Welcome to the winter issue of The Donor magazine and an opportunity to celebrate the passing of another year of continuity in serving the blood transfusion needs of patients and also to mark the introduction of some changes - including the launch of The Donor e-magazine.
As winter approaches our blood stocks reduce as people suffer from colds and flu which means they cannot donate. Weather conditions, pre-Christmas preparations and dark nights also take their toll on donor availability. So if you are able to donate in the coming weeks, please try and do so because the need for blood never stops.
I would like to thank you for your outstanding efforts over the last 12 months, whether it was your first donation or you have been giving blood for many years - your loyalty and generosity are an incredible commitment and mean so much to those who received transfusions over the last year.
I wish you good health and happiness over the festive season and another year of successful working together to save lives in 2012.
Up to 200 extra lives could be saved each year, thanks to new measures to make stem cells more available to patients. The changes are being made possible by £4m of new Government funding. This will pay for more cord blood collections at hospitals and closer collaboration between the British Bone Marrow Registry (BBMR) and the blood cancer charity, Anthony Nolan.
NHSBT runs the BBMR and the NHS Cord Blood Bank (which stores cord blood stem cells) and provides specialist support to facilitate haematopoietic (blood) stem cell transplants for patients. These stem cells can save the lives of patients whose own bone marrow is not working due to disease or following treatments for leukaemia or other cancers.
The Government announced the new funding following recommendations made last year by the UK Stem Cell Strategic Forum, led by NHSBT. As well as the increase in cord blood collections in hospitals, NHSBT and Anthony Nolan have consolidated the information held in their adult bone marrow donor registries.
Between them, the registers provide access to over 700,000 adult donors in the UK, and aligning them speeds up the process of donor searches.

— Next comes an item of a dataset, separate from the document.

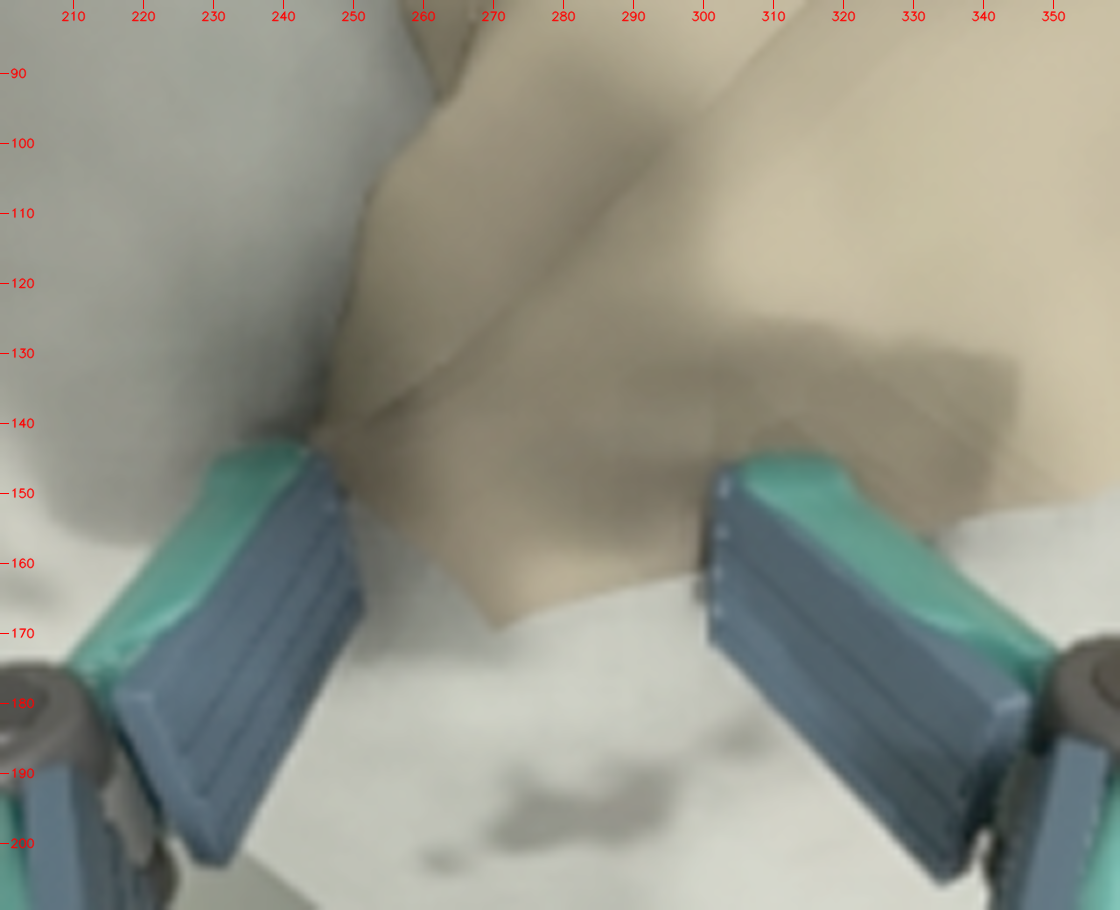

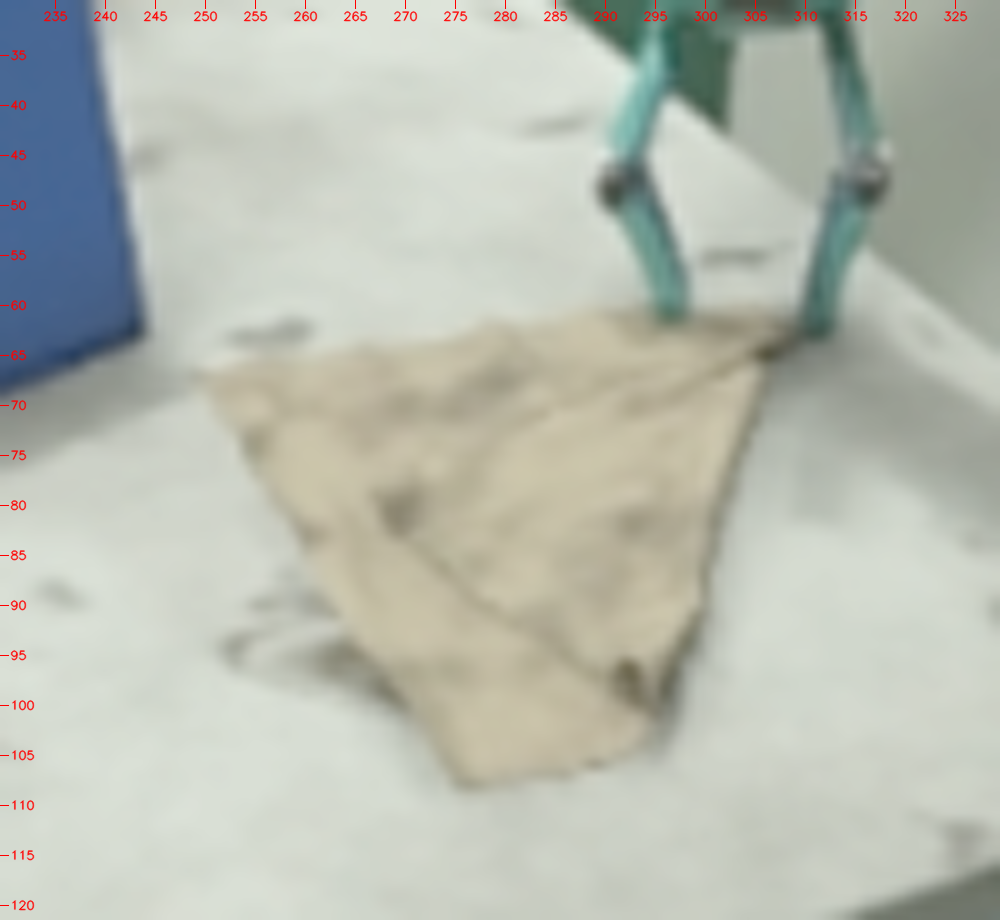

Anthony Nolan are now the single point of contact for UK transplant centres searching for a matched adult donor or cord blood unit. This initiative means that blood donors registered with the BBMR may in future be asked for permission to be contacted by Anthony Nolan if they are ever identified as a match for a patient needing a stem cell transplant.
Faith and civic leaders attended a special meeting in London to give thanks to blood donors from black and minority ethnic (BME) communities.
The multi-faith event was held at the Shree Swaminarayan Temple in Golders Green, London, where high-profile guests included His Divine Holiness Acharya Swamishree Purushottampriyadasji Maharaj as well as representatives from the Christian, Jewish, Sikh, Buddhist, Muslim and Dharmic faiths.
Bengu Shail, a leukaemia patient who has received numerous blood transfusions as part of her treatment, spoke at the event about the importance of blood donation in the BME community.
His Divine Holiness Acharya was also presented with a letter from donors (pictured above) recognising his efforts in promoting blood donation across the world.
Nottingham University Hospitals NHS Trust has been recognised for its work on promoting and increasing organ donation.
The Queen's Medical Centre (QMC) was visited by HRH the Duchess of Gloucester in November, where she unveiled a bronze sculpture dedicated to all the deceased organ and tissue donors who gave the gift of life in their death. A 'Circle of Life' memorial will be erected near the medical school at the QMC.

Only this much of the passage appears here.